December 6th, 2011, 05:18 PM  #2 
Global Moderator Joined: Nov 2009 From: Northwest Arkansas Posts: 2,766 Thanks: 4  Re: Equivalence Relation
What have you done, besides copy the problem? (a) Show symmetric, reflexive, and transitive properties hold. (b) ... (c) If I understand the given information properly, then we have [(4, 2)] = [(2, 4)] = [(16, 1)] since 4^2 = 2^4 = 16^1 ( = 16). This class has no other elements in S x S. So I have found a class with three elements. 

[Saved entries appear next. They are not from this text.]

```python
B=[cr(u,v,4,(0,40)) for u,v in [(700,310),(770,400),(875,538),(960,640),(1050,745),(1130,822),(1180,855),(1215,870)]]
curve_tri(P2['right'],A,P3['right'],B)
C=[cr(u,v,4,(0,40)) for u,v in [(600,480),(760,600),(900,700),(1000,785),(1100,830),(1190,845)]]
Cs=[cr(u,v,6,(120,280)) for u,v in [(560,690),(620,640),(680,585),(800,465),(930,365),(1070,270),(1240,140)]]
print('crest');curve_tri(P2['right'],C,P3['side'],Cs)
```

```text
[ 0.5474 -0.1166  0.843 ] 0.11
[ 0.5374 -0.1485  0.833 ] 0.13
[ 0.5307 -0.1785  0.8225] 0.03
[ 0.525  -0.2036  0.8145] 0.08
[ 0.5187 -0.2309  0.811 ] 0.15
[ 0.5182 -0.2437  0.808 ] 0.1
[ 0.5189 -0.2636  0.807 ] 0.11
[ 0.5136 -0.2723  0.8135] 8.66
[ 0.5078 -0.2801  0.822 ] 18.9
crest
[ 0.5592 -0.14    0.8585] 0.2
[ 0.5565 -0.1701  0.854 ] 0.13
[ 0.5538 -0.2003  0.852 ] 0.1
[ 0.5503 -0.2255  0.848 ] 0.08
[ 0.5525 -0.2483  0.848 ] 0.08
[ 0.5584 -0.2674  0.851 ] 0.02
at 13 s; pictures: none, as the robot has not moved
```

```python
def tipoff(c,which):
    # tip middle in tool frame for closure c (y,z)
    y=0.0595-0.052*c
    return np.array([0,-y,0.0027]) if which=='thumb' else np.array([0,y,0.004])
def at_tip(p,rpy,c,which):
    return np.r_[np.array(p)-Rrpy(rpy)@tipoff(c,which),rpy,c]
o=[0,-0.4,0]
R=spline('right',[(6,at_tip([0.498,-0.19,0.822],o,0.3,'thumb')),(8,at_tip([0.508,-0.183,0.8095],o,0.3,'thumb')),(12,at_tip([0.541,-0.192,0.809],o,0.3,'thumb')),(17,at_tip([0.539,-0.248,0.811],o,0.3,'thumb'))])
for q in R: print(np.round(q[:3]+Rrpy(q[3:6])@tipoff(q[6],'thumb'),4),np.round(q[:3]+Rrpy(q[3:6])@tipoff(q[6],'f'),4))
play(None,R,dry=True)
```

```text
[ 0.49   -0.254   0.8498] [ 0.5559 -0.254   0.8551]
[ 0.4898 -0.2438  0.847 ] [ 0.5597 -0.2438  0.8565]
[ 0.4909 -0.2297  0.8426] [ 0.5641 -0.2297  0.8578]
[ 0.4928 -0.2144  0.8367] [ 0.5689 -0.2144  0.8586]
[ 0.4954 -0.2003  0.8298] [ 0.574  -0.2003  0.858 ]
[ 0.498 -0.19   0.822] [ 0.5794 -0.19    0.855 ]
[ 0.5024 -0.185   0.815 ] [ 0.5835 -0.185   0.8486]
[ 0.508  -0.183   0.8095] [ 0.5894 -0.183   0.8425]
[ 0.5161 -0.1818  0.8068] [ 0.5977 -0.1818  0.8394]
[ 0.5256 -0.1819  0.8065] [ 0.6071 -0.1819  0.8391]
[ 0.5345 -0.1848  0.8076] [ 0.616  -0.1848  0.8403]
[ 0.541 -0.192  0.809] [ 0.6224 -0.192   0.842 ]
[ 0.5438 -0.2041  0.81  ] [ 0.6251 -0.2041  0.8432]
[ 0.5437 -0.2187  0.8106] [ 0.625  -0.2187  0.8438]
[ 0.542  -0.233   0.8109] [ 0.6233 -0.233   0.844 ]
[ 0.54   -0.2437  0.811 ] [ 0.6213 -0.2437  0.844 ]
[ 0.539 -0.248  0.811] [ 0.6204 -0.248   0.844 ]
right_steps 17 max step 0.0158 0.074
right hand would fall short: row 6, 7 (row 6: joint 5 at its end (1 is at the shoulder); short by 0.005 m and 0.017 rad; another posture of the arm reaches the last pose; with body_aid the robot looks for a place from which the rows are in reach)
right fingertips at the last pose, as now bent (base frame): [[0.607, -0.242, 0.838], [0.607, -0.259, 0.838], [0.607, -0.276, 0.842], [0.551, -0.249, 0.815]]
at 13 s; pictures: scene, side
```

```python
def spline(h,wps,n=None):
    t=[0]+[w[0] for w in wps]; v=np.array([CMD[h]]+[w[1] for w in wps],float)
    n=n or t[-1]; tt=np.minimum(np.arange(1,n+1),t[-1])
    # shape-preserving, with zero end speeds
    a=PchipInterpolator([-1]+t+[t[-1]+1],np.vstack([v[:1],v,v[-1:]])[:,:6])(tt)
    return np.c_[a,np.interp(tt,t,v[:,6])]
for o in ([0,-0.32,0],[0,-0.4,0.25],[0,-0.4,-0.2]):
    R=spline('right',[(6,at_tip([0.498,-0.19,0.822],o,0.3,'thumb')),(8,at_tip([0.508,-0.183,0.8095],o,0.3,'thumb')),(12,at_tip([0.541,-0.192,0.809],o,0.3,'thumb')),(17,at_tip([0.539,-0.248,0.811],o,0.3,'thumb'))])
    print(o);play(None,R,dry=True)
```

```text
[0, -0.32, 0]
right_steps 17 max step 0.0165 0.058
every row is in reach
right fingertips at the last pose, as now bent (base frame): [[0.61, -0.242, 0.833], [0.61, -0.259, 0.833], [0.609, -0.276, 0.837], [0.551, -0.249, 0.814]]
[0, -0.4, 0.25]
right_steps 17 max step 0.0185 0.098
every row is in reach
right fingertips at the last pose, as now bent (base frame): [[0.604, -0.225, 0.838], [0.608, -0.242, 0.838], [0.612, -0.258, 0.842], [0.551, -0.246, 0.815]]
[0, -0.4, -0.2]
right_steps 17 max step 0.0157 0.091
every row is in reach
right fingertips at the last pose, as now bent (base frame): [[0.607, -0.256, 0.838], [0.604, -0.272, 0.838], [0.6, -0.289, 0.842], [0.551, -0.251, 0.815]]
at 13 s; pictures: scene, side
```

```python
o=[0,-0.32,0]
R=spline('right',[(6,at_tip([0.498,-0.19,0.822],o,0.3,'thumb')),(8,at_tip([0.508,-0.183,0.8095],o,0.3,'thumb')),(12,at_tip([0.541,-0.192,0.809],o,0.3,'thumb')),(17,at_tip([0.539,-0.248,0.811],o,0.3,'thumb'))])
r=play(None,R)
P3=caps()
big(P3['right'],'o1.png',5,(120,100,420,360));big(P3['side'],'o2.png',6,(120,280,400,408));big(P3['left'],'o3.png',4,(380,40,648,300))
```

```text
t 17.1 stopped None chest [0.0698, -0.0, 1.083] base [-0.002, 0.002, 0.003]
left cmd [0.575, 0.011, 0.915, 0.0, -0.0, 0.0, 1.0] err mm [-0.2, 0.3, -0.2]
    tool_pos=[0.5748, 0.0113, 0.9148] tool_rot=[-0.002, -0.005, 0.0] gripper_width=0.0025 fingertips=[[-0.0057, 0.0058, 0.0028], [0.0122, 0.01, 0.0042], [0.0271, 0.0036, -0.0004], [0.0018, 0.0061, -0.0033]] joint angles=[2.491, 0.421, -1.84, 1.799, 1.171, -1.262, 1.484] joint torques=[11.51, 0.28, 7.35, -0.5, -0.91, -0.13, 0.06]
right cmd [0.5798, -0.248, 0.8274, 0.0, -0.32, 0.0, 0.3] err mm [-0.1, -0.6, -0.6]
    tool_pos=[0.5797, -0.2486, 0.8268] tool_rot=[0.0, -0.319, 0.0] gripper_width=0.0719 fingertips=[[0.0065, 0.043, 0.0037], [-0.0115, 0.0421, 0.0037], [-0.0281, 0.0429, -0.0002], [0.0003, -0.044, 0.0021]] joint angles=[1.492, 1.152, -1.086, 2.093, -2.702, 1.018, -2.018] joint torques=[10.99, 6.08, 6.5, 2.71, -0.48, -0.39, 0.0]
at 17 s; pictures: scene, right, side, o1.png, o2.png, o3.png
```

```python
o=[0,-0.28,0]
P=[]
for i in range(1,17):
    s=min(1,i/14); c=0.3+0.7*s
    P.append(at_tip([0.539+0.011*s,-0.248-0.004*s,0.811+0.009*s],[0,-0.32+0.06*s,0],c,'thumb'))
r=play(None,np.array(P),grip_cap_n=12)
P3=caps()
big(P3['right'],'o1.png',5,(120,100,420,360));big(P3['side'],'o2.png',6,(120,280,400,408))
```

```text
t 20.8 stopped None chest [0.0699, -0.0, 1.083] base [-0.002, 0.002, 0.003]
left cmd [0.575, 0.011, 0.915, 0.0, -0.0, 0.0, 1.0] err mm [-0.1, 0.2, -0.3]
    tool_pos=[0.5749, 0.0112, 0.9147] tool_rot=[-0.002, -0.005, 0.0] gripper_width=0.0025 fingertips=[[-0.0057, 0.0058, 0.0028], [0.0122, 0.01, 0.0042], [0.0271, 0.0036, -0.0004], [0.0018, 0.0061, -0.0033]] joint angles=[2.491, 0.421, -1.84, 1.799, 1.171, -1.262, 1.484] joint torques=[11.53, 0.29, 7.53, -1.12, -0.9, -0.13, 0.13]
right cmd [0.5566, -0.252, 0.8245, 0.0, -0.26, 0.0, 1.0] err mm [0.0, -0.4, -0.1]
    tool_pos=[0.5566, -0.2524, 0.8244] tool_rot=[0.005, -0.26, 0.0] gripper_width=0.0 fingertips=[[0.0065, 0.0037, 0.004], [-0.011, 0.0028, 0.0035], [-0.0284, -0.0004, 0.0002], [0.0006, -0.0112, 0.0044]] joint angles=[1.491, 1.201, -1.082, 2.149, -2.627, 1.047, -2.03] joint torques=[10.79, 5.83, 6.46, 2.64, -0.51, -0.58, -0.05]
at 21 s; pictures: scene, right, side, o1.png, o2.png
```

December 7th, 2011, 10:19 AM  #3 
Newbie Joined: Dec 2011 Posts: 15 Thanks: 0  Re: Equivalence Relation
Thanks for responding and yes I havent dont anything on this problem because I'm confused on to how to do it. How do you show all those three properties hold? And I'm not sure what an equivalence class is exactly. That is why when people on here do answer my question I can learn off of them and know how to do future alike questions.

December 7th, 2011, 10:42 AM  #4 
Global Moderator Joined: Nov 2009 From: Northwest Arkansas Posts: 2,766 Thanks: 4  Re: Equivalence Relation
Not to be trite, but you really should research (websearch) what an equivalence class is. In this case, we write [1] to denote the equivalence class of 1 = 1^1, [2] for the equivalence class of 2, as so forth. We could (and maybe should) write this as [(1, 1)], [(2, 1)], etc. The equivalence class of a number "n" (IN THIS EXAMPLE ONLY!) is all the positive integer pairs of numbers (x, y) such that x^y = n. So for any "n", we can pick a representative n^1 > (n, 1). This will have equivalence class [(n, 10]. Here I literally just put brackets around the pair and called it an equivalence class. (a)Now we wish to show that (x, y) is equivalent to itself (reflexive) By definition of this equivalence, that means we have to show that (x^y) = (x^y). There is nothing to show. We wish to show that if (x, y) is equivalent to (a, b), then (a, b) is equivalent to (x, y). (symmetric) In other words, if x^y = a^b, then a^b = x^y. Again, nothing to show, since equality is symmetric. We wish to show the transitive property. If (x, y) is related to (a, b) and (a, b) is related to (c, d), then (x, y) is related to (c, d). In other words, If x^y = a^b and a^b = c^d, then x^y = c^d. There is nothing to show, no algebra or calculus or anything else. Since equality is transitive, this statement is true. QED. RIP part (a).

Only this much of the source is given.